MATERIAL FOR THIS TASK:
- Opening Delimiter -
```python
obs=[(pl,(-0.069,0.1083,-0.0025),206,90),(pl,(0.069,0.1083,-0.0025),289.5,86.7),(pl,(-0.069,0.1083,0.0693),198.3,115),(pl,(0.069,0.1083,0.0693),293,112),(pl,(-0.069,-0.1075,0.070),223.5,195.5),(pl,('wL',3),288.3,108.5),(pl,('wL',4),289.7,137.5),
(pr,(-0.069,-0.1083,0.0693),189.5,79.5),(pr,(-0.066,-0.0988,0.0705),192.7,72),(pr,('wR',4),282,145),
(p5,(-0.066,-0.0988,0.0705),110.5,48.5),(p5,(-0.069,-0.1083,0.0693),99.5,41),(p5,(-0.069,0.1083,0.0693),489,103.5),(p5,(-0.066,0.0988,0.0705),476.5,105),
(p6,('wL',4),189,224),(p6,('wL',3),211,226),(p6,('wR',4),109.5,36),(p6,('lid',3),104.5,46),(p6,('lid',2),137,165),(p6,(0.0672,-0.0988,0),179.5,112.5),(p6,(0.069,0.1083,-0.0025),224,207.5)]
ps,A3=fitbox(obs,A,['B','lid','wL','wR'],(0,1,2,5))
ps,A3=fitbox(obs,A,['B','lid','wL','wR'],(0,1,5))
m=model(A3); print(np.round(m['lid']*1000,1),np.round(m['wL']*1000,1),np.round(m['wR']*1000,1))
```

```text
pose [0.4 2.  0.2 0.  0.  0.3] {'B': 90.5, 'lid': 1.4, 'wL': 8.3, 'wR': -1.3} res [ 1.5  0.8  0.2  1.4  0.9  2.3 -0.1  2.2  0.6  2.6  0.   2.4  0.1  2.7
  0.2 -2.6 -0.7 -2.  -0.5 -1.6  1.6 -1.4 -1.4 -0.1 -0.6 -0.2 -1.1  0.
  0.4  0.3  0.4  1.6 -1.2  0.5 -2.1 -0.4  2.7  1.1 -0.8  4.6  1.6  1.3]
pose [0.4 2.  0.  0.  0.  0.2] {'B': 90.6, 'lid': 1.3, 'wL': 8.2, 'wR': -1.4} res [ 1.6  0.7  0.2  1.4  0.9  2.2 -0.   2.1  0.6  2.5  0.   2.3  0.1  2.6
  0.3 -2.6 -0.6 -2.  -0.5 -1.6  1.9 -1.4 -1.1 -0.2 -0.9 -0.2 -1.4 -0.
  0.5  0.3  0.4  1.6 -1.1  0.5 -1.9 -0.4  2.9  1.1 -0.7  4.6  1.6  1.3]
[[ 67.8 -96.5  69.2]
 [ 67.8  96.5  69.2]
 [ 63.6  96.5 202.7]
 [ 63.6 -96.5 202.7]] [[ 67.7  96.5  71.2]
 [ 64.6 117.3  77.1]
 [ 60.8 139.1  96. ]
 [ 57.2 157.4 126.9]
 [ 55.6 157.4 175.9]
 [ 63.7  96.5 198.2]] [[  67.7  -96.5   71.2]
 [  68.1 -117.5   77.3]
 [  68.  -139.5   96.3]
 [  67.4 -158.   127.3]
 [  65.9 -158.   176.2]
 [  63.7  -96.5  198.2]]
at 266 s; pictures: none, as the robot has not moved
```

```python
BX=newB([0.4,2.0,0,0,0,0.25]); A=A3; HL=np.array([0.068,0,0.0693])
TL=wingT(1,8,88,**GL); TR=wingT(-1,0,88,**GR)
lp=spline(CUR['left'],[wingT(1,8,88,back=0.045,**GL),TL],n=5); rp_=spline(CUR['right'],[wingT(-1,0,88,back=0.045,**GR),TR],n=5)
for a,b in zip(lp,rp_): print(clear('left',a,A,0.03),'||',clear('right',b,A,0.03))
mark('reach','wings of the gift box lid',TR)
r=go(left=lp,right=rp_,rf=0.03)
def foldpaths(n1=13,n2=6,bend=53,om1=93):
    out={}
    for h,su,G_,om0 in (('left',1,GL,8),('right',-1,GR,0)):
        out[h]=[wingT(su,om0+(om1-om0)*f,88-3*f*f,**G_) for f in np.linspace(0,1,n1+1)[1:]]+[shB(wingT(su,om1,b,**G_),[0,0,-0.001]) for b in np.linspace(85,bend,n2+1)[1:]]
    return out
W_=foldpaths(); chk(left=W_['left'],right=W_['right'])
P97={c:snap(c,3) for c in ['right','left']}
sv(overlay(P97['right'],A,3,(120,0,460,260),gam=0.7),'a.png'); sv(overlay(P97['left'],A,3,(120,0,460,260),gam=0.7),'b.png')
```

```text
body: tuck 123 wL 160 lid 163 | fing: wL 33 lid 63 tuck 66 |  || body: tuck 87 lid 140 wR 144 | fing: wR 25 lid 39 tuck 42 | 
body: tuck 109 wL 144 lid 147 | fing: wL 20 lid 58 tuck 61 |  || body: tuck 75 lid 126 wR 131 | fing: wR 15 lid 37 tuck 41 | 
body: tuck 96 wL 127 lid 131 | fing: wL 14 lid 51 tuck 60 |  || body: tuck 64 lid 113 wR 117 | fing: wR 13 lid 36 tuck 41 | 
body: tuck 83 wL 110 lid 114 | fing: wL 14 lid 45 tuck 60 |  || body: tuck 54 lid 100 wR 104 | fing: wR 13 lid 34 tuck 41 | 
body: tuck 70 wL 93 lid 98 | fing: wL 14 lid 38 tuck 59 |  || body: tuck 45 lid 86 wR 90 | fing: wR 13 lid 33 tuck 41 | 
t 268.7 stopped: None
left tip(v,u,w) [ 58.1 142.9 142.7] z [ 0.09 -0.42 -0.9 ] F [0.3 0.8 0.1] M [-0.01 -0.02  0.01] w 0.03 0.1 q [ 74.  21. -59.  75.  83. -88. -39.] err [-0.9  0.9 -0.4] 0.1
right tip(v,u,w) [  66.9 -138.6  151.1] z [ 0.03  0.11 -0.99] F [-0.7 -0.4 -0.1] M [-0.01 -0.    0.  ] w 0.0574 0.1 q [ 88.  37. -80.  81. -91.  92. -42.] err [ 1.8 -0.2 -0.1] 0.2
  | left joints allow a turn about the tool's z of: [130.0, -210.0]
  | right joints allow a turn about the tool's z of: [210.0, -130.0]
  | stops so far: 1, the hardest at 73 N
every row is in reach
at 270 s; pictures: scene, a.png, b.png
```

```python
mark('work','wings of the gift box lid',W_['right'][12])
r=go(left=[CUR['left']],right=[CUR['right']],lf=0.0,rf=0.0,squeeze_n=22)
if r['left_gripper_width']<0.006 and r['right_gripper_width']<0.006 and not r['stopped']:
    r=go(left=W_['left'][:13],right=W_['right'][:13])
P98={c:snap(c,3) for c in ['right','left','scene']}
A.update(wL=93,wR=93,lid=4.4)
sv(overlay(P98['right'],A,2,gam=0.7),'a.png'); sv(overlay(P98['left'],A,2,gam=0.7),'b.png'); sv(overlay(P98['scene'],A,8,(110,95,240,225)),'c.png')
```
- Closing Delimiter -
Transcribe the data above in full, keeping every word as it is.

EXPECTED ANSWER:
```python
obs=[(pl,(-0.069,0.1083,-0.0025),206,90),(pl,(0.069,0.1083,-0.0025),289.5,86.7),(pl,(-0.069,0.1083,0.0693),198.3,115),(pl,(0.069,0.1083,0.0693),293,112),(pl,(-0.069,-0.1075,0.070),223.5,195.5),(pl,('wL',3),288.3,108.5),(pl,('wL',4),289.7,137.5),
(pr,(-0.069,-0.1083,0.0693),189.5,79.5),(pr,(-0.066,-0.0988,0.0705),192.7,72),(pr,('wR',4),282,145),
(p5,(-0.066,-0.0988,0.0705),110.5,48.5),(p5,(-0.069,-0.1083,0.0693),99.5,41),(p5,(-0.069,0.1083,0.0693),489,103.5),(p5,(-0.066,0.0988,0.0705),476.5,105),
(p6,('wL',4),189,224),(p6,('wL',3),211,226),(p6,('wR',4),109.5,36),(p6,('lid',3),104.5,46),(p6,('lid',2),137,165),(p6,(0.0672,-0.0988,0),179.5,112.5),(p6,(0.069,0.1083,-0.0025),224,207.5)]
ps,A3=fitbox(obs,A,['B','lid','wL','wR'],(0,1,2,5))
ps,A3=fitbox(obs,A,['B','lid','wL','wR'],(0,1,5))
m=model(A3); print(np.round(m['lid']*1000,1),np.round(m['wL']*1000,1),np.round(m['wR']*1000,1))
```

```text
pose [0.4 2.  0.2 0.  0.  0.3] {'B': 90.5, 'lid': 1.4, 'wL': 8.3, 'wR': -1.3} res [ 1.5  0.8  0.2  1.4  0.9  2.3 -0.1  2.2  0.6  2.6  0.   2.4  0.1  2.7
  0.2 -2.6 -0.7 -2.  -0.5 -1.6  1.6 -1.4 -1.4 -0.1 -0.6 -0.2 -1.1  0.
  0.4  0.3  0.4  1.6 -1.2  0.5 -2.1 -0.4  2.7  1.1 -0.8  4.6  1.6  1.3]
pose [0.4 2.  0.  0.  0.  0.2] {'B': 90.6, 'lid': 1.3, 'wL': 8.2, 'wR': -1.4} res [ 1.6  0.7  0.2  1.4  0.9  2.2 -0.   2.1  0.6  2.5  0.   2.3  0.1  2.6
  0.3 -2.6 -0.6 -2.  -0.5 -1.6  1.9 -1.4 -1.1 -0.2 -0.9 -0.2 -1.4 -0.
  0.5  0.3  0.4  1.6 -1.1  0.5 -1.9 -0.4  2.9  1.1 -0.7  4.6  1.6  1.3]
[[ 67.8 -96.5  69.2]
 [ 67.8  96.5  69.2]
 [ 63.6  96.5 202.7]
 [ 63.6 -96.5 202.7]] [[ 67.7  96.5  71.2]
 [ 64.6 117.3  77.1]
 [ 60.8 139.1  96. ]
 [ 57.2 157.4 126.9]
 [ 55.6 157.4 175.9]
 [ 63.7  96.5 198.2]] [[  67.7  -96.5   71.2]
 [  68.1 -117.5   77.3]
 [  68.  -139.5   96.3]
 [  67.4 -158.   127.3]
 [  65.9 -158.   176.2]
 [  63.7  -96.5  198.2]]
at 266 s; pictures: none, as the robot has not moved
```

```python
BX=newB([0.4,2.0,0,0,0,0.25]); A=A3; HL=np.array([0.068,0,0.0693])
TL=wingT(1,8,88,**GL); TR=wingT(-1,0,88,**GR)
lp=spline(CUR['left'],[wingT(1,8,88,back=0.045,**GL),TL],n=5); rp_=spline(CUR['right'],[wingT(-1,0,88,back=0.045,**GR),TR],n=5)
for a,b in zip(lp,rp_): print(clear('left',a,A,0.03),'||',clear('right',b,A,0.03))
mark('reach','wings of the gift box lid',TR)
r=go(left=lp,right=rp_,rf=0.03)
def foldpaths(n1=13,n2=6,bend=53,om1=93):
    out={}
    for h,su,G_,om0 in (('left',1,GL,8),('right',-1,GR,0)):
        out[h]=[wingT(su,om0+(om1-om0)*f,88-3*f*f,**G_) for f in np.linspace(0,1,n1+1)[1:]]+[shB(wingT(su,om1,b,**G_),[0,0,-0.001]) for b in np.linspace(85,bend,n2+1)[1:]]
    return out
W_=foldpaths(); chk(left=W_['left'],right=W_['right'])
P97={c:snap(c,3) for c in ['right','left']}
sv(overlay(P97['right'],A,3,(120,0,460,260),gam=0.7),'a.png'); sv(overlay(P97['left'],A,3,(120,0,460,260),gam=0.7),'b.png')
```

```text
body: tuck 123 wL 160 lid 163 | fing: wL 33 lid 63 tuck 66 |  || body: tuck 87 lid 140 wR 144 | fing: wR 25 lid 39 tuck 42 | 
body: tuck 109 wL 144 lid 147 | fing: wL 20 lid 58 tuck 61 |  || body: tuck 75 lid 126 wR 131 | fing: wR 15 lid 37 tuck 41 | 
body: tuck 96 wL 127 lid 131 | fing: wL 14 lid 51 tuck 60 |  || body: tuck 64 lid 113 wR 117 | fing: wR 13 lid 36 tuck 41 | 
body: tuck 83 wL 110 lid 114 | fing: wL 14 lid 45 tuck 60 |  || body: tuck 54 lid 100 wR 104 | fing: wR 13 lid 34 tuck 41 | 
body: tuck 70 wL 93 lid 98 | fing: wL 14 lid 38 tuck 59 |  || body: tuck 45 lid 86 wR 90 | fing: wR 13 lid 33 tuck 41 | 
t 268.7 stopped: None
left tip(v,u,w) [ 58.1 142.9 142.7] z [ 0.09 -0.42 -0.9 ] F [0.3 0.8 0.1] M [-0.01 -0.02  0.01] w 0.03 0.1 q [ 74.  21. -59.  75.  83. -88. -39.] err [-0.9  0.9 -0.4] 0.1
right tip(v,u,w) [  66.9 -138.6  151.1] z [ 0.03  0.11 -0.99] F [-0.7 -0.4 -0.1] M [-0.01 -0.    0.  ] w 0.0574 0.1 q [ 88.  37. -80.  81. -91.  92. -42.] err [ 1.8 -0.2 -0.1] 0.2
  | left joints allow a turn about the tool's z of: [130.0, -210.0]
  | right joints allow a turn about the tool's z of: [210.0, -130.0]
  | stops so far: 1, the hardest at 73 N
every row is in reach
at 270 s; pictures: scene, a.png, b.png
```

```python
mark('work','wings of the gift box lid',W_['right'][12])
r=go(left=[CUR['left']],right=[CUR['right']],lf=0.0,rf=0.0,squeeze_n=22)
if r['left_gripper_width']<0.006 and r['right_gripper_width']<0.006 and not r['stopped']:
    r=go(left=W_['left'][:13],right=W_['right'][:13])
P98={c:snap(c,3) for c in ['right','left','scene']}
A.update(wL=93,wR=93,lid=4.4)
sv(overlay(P98['right'],A,2,gam=0.7),'a.png'); sv(overlay(P98['left'],A,2,gam=0.7),'b.png'); sv(overlay(P98['scene'],A,8,(110,95,240,225)),'c.png')
```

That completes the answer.